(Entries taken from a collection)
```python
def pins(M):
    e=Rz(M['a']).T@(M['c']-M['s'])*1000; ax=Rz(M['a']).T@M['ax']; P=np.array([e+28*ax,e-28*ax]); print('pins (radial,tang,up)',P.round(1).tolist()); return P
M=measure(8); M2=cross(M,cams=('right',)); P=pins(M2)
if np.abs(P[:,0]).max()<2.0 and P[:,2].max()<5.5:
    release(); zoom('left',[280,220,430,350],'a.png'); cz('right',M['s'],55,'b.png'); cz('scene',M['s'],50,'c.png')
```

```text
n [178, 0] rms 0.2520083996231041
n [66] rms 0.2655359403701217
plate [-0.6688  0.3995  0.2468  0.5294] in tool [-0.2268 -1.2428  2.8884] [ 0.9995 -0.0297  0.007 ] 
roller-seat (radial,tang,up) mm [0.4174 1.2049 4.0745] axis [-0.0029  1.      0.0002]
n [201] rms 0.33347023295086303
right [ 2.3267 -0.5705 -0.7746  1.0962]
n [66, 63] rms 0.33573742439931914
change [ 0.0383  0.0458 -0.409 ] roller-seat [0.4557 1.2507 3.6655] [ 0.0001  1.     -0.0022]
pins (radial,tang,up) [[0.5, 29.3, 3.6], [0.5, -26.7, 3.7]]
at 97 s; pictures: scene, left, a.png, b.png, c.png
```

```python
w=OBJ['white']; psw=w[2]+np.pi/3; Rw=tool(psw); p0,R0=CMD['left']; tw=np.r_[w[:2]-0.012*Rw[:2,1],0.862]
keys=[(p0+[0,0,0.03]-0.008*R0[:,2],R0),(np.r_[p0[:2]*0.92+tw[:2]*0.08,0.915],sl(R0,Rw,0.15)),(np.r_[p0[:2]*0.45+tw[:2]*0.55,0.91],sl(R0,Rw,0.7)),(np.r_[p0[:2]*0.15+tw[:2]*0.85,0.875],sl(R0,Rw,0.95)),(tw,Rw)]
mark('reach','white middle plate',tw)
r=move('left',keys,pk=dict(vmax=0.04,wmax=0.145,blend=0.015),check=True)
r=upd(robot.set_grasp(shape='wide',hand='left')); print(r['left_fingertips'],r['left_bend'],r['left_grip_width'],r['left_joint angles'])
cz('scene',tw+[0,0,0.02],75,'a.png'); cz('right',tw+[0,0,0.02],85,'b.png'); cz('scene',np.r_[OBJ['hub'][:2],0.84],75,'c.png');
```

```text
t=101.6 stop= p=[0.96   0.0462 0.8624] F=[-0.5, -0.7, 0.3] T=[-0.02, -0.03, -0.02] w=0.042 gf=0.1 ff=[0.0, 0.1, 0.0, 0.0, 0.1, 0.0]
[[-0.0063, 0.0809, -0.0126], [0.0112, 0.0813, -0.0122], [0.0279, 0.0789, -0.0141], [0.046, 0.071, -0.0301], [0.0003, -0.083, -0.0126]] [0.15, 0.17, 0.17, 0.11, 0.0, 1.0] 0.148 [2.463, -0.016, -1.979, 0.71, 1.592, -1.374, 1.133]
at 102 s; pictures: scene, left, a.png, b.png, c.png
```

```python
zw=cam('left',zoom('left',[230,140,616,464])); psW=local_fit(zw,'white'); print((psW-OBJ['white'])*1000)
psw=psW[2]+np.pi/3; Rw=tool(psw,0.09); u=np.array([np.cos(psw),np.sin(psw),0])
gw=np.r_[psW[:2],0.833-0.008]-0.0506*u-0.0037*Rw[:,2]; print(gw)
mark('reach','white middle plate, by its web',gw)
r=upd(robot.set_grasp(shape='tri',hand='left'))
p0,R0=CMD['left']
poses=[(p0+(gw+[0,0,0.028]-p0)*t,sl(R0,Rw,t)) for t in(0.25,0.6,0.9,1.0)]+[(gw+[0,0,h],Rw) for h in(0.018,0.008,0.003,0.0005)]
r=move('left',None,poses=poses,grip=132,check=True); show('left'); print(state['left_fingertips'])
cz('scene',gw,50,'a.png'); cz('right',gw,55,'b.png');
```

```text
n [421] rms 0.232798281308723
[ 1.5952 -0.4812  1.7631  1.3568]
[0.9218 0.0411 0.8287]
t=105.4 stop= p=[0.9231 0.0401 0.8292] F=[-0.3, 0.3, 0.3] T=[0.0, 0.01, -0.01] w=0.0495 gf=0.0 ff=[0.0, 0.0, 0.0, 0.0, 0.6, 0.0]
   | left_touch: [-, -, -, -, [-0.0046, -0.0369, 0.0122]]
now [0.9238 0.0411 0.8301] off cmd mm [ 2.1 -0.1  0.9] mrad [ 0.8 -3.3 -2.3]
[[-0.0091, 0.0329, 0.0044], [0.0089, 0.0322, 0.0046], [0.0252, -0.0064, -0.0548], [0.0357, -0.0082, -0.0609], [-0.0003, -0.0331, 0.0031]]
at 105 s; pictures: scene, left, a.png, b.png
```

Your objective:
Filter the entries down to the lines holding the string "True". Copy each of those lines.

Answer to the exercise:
r=move('left',keys,pk=dict(vmax=0.04,wmax=0.145,blend=0.015),check=True)
r=move('left',None,poses=poses,grip=132,check=True); show('left'); print(state['left_fingertips'])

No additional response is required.